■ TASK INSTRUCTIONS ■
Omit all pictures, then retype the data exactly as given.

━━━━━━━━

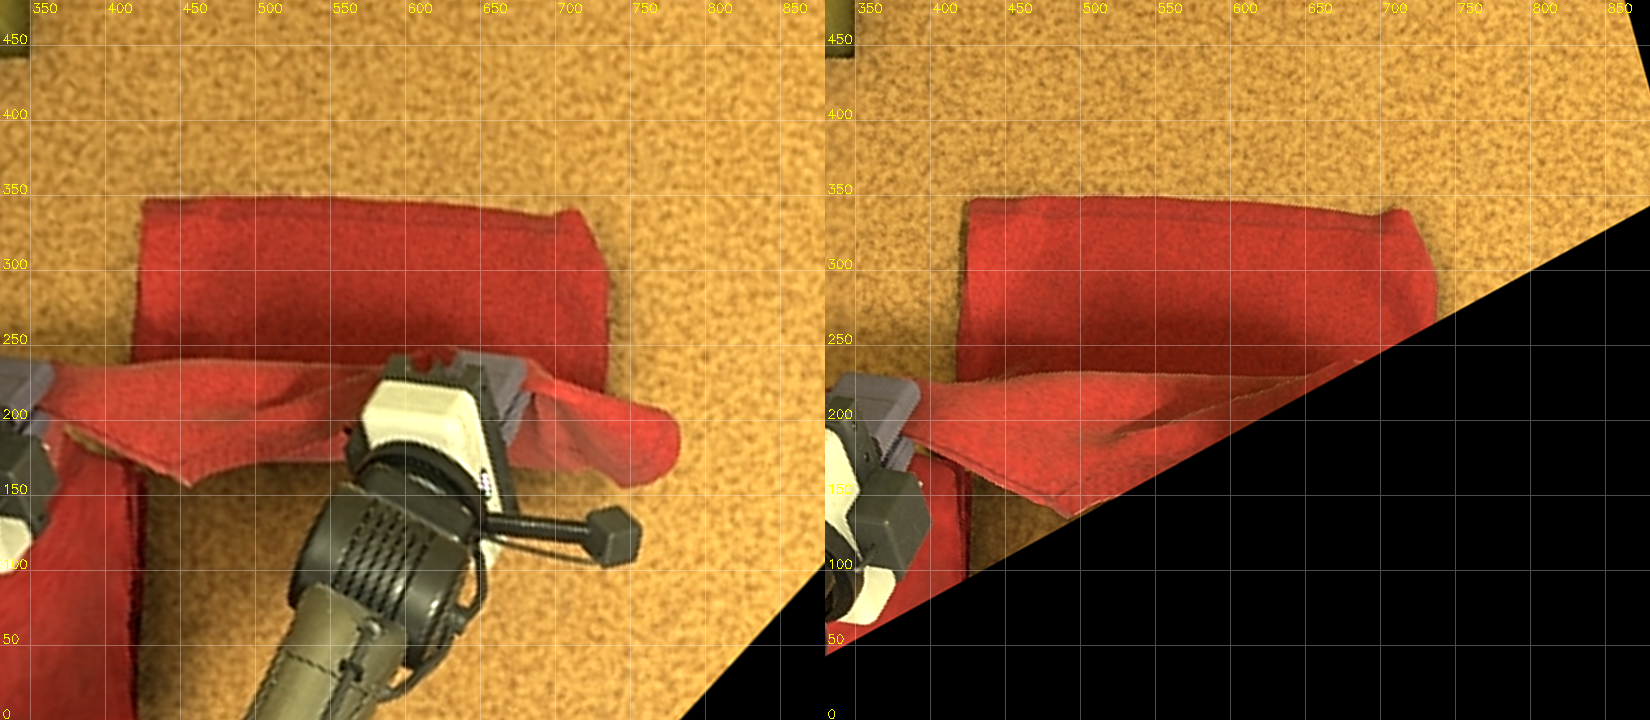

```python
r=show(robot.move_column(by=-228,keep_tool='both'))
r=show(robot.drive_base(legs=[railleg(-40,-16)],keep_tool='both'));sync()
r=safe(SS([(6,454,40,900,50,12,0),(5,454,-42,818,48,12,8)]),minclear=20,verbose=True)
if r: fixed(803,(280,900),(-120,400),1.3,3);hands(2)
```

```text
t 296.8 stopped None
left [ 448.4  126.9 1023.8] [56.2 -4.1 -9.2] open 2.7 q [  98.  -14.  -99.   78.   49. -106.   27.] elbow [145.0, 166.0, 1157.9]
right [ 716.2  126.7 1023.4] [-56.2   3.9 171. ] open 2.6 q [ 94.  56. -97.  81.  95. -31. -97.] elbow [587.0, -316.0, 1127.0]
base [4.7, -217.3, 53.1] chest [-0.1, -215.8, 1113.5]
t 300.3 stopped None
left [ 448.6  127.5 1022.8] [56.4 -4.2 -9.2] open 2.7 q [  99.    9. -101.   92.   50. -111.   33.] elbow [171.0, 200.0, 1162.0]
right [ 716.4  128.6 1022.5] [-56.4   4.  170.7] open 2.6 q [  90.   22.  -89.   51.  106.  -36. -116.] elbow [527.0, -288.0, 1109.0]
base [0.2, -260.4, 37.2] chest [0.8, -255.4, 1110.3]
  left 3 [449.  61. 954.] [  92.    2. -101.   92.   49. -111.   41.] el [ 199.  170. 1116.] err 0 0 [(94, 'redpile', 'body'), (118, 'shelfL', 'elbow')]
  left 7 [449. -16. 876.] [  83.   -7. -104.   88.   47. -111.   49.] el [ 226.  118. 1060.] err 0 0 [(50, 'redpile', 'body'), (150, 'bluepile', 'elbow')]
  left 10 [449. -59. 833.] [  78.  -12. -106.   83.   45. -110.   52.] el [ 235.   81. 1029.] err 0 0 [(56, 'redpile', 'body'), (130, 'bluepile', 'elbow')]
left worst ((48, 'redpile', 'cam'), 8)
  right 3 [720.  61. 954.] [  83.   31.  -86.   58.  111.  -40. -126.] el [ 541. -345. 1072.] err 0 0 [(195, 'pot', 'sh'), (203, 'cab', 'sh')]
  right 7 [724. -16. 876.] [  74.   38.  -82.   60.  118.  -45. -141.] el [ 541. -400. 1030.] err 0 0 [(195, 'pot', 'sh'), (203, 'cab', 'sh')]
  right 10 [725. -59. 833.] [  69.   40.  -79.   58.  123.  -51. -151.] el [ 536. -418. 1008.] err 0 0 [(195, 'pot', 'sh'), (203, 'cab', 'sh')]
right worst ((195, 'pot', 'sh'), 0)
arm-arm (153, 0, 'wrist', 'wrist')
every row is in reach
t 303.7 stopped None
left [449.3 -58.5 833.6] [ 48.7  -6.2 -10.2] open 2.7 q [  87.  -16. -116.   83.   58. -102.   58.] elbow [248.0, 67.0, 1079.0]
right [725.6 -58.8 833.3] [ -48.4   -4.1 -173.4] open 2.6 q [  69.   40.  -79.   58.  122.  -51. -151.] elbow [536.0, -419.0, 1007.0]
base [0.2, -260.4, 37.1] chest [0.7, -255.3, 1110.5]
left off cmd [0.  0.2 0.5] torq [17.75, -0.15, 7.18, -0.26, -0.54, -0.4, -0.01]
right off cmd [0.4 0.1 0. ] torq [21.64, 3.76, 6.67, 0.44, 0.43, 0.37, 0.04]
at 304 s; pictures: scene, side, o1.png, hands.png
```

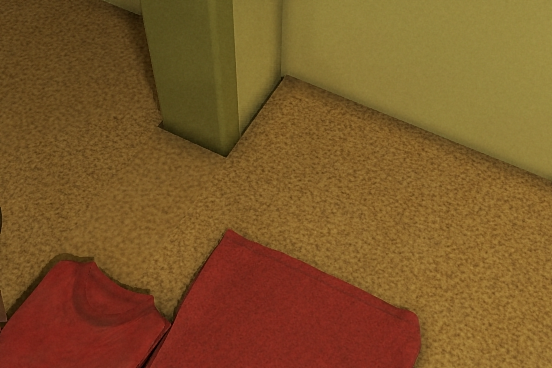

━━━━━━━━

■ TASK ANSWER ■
```python
r=show(robot.move_column(by=-228,keep_tool='both'))
r=show(robot.drive_base(legs=[railleg(-40,-16)],keep_tool='both'));sync()
r=safe(SS([(6,454,40,900,50,12,0),(5,454,-42,818,48,12,8)]),minclear=20,verbose=True)
if r: fixed(803,(280,900),(-120,400),1.3,3);hands(2)
```

```text
t 296.8 stopped None
left [ 448.4  126.9 1023.8] [56.2 -4.1 -9.2] open 2.7 q [  98.  -14.  -99.   78.   49. -106.   27.] elbow [145.0, 166.0, 1157.9]
right [ 716.2  126.7 1023.4] [-56.2   3.9 171. ] open 2.6 q [ 94.  56. -97.  81.  95. -31. -97.] elbow [587.0, -316.0, 1127.0]
base [4.7, -217.3, 53.1] chest [-0.1, -215.8, 1113.5]
t 300.3 stopped None
left [ 448.6  127.5 1022.8] [56.4 -4.2 -9.2] open 2.7 q [  99.    9. -101.   92.   50. -111.   33.] elbow [171.0, 200.0, 1162.0]
right [ 716.4  128.6 1022.5] [-56.4   4.  170.7] open 2.6 q [  90.   22.  -89.   51.  106.  -36. -116.] elbow [527.0, -288.0, 1109.0]
base [0.2, -260.4, 37.2] chest [0.8, -255.4, 1110.3]
  left 3 [449.  61. 954.] [  92.    2. -101.   92.   49. -111.   41.] el [ 199.  170. 1116.] err 0 0 [(94, 'redpile', 'body'), (118, 'shelfL', 'elbow')]
  left 7 [449. -16. 876.] [  83.   -7. -104.   88.   47. -111.   49.] el [ 226.  118. 1060.] err 0 0 [(50, 'redpile', 'body'), (150, 'bluepile', 'elbow')]
  left 10 [449. -59. 833.] [  78.  -12. -106.   83.   45. -110.   52.] el [ 235.   81. 1029.] err 0 0 [(56, 'redpile', 'body'), (130, 'bluepile', 'elbow')]
left worst ((48, 'redpile', 'cam'), 8)
  right 3 [720.  61. 954.] [  83.   31.  -86.   58.  111.  -40. -126.] el [ 541. -345. 1072.] err 0 0 [(195, 'pot', 'sh'), (203, 'cab', 'sh')]
  right 7 [724. -16. 876.] [  74.   38.  -82.   60.  118.  -45. -141.] el [ 541. -400. 1030.] err 0 0 [(195, 'pot', 'sh'), (203, 'cab', 'sh')]
  right 10 [725. -59. 833.] [  69.   40.  -79.   58.  123.  -51. -151.] el [ 536. -418. 1008.] err 0 0 [(195, 'pot', 'sh'), (203, 'cab', 'sh')]
right worst ((195, 'pot', 'sh'), 0)
arm-arm (153, 0, 'wrist', 'wrist')
every row is in reach
t 303.7 stopped None
left [449.3 -58.5 833.6] [ 48.7  -6.2 -10.2] open 2.7 q [  87.  -16. -116.   83.   58. -102.   58.] elbow [248.0, 67.0, 1079.0]
right [725.6 -58.8 833.3] [ -48.4   -4.1 -173.4] open 2.6 q [  69.   40.  -79.   58.  122.  -51. -151.] elbow [536.0, -419.0, 1007.0]
base [0.2, -260.4, 37.1] chest [0.7, -255.3, 1110.5]
left off cmd [0.  0.2 0.5] torq [17.75, -0.15, 7.18, -0.26, -0.54, -0.4, -0.01]
right off cmd [0.4 0.1 0. ] torq [21.64, 3.76, 6.67, 0.44, 0.43, 0.37, 0.04]
at 304 s; pictures: scene, side, o1.png, hands.png
```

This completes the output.